Polymorphism in Elixir part-1

In today’s post, we’re going to explore the concept of protocols in depth. Unlike object-oriented applications, where inheritance is a key architectural element, functional applications, such as those built with Elixir and Erlang, don’t rely on inheritance in the same way. This is because the Elixir and Erlang runtime environments don’t incorporate the concept of inheritance into their data structures. However, this doesn’t mean they lack advanced concepts altogether.

Polymorphism in Other Languages

Object-oriented languages provide you with multiple inheritance or interfaces, allowing you to declare that objects belonging to multiple different classes, and all respond to the same method calls even doe underlying data are completely different.

// Ruby
class Truck < Vehicle

// Java
public class Truck implements Drivable

Polymorphism in Elixir

Elixir has several mechanisms that allow us to write expressive and intuitive code. One of them is Protocol.
Protocols are a mechanism to achieve polymorphism in Elixir. Creating an Protocol allows us to create our own implementation for our own data.
This way a function could accept any data type that implemented a particular protocol, and it would be able to work with that data type.
Good part is that it would not have to know anything else about that data type, allowing different data types to put their own spin on a piece of functionality.

One of the most popular protocols in 3rd party libraries comes from the Json library, which encodes and decodes JSON data. In library sorce we can find protocal called Json Encoder. It defines single function encode with no definition.

defprotocol JSON.Encoder do
 @moduledoc "..."

 @type t :: term
 @type opts :: Json.Encode.opts()

 @fallback_to_any true

 @doc "..."
 @spec encode(t, opts) :: iodata
 def encode(value, opts)
end

When the Protocol is implemented, other parts of library can call encode() and it will encode that data to JSON.

JSON.Encoder.encode() # <- pass in any data (string, integers, maps, list etc..)

You may be wondering what is the point of this formality if we could write a function with multiple function heads that’s matches that type of data, like

def encode(value) when is_atom(value) do
 ...
end

def encode(value) when is_binary(value) do
 ...
end

def encode(value) when is_integer(value) do
 ...
end

after all, we have guard classes for most data types in Elixir, the goal is extensibility.

Having to implement a protocol for all types may quickly become monotonous and exhausting. You can define fallback behavior for types that don’t implement your protocol by implementing the protocol for Any. Let’s have a look in Json.Encode default implementation.

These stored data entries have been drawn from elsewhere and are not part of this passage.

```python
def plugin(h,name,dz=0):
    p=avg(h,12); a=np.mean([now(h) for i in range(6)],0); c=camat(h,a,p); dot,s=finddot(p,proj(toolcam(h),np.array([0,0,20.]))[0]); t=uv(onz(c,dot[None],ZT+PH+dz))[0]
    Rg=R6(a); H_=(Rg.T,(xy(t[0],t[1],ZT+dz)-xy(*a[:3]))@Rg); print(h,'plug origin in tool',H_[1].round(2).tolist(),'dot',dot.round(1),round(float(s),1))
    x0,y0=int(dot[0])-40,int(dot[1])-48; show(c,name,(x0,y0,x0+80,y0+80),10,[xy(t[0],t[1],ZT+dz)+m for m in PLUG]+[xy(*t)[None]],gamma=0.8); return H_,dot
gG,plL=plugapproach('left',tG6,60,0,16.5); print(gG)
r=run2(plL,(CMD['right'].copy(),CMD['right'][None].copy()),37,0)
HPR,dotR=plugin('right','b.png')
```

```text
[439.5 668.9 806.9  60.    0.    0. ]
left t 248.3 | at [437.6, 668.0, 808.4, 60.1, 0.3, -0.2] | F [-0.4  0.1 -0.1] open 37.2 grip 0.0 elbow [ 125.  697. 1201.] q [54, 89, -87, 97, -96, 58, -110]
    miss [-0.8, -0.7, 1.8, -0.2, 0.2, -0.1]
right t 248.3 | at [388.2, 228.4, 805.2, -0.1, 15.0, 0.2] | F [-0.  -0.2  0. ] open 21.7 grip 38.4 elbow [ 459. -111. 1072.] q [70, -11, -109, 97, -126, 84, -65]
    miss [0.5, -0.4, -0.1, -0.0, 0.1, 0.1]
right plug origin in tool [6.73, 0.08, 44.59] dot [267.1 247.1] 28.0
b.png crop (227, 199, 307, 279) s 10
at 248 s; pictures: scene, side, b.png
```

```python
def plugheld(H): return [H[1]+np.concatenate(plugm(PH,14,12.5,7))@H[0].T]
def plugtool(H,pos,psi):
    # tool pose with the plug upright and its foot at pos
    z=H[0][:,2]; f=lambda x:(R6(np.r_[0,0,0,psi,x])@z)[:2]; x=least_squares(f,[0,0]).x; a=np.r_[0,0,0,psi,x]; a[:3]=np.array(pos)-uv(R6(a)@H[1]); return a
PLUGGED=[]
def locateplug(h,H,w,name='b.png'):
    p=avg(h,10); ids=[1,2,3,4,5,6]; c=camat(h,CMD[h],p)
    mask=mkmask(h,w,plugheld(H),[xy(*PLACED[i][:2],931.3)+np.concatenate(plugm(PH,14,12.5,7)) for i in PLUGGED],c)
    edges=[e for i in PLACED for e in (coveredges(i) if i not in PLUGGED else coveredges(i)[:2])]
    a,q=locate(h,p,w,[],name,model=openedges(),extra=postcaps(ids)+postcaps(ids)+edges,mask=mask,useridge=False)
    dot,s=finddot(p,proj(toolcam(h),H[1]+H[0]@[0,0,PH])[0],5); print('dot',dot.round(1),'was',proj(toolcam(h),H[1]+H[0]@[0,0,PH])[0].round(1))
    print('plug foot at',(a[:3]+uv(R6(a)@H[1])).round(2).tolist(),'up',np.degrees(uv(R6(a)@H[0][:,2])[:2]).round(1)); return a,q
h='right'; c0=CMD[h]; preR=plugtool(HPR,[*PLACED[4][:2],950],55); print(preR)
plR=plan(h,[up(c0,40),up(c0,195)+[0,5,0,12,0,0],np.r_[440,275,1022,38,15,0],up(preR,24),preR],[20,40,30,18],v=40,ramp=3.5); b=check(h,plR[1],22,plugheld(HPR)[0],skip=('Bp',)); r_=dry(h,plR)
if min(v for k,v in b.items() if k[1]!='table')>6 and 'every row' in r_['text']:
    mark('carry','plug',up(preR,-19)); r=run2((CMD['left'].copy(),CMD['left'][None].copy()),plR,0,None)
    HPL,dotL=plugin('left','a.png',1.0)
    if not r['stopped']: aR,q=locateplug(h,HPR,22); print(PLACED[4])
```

defimpl JSON.Encoder, for: Any do
  @moduledoc """
  Falllback module for encoding any other values
  """

  @doc """
  Encodes a map into a JSON object
  """
  def encode(%{} = struct) do
    ...
  end

  def encode(x) do
    ...
  end
end

Protocol Structuring

When it comes to organizing protocols, practices vary. Some developers prefer to keep the protocol in its own separate file, while others choose to include it within the same file as another module. My preferred approach is to maintain a dedicated directory, lib/protocols/, for storing actual protocol definitions. The organization within this directory generally follows the standard pattern, except that it skips the first layer of the namespace. For example, if my protocol is named Foo.Bar, I would place it in lib/protocols/bar.ex. In this directory, I also include the defimpl for all native and foreign data types.

As for the protocol implementation, I believe it should be kept as close to the data layer as possible. This means implementing the protocol in the files that define the struct. This approach helps in maintaining a clear and logical structure, ensuring that the protocol implementations are directly associated with the relevant data types.

defmodule Foo.Struct do
  defstruct some_field: 0

  defimpl Foo.Bar do
    # actual implementation
  end
end

Since, in the first part of this two-part series, we focused more on the theoretical part related to protocols, in the next part, we will focus more on the practical part and actually, see how the protocols work in reality and how we can implement them.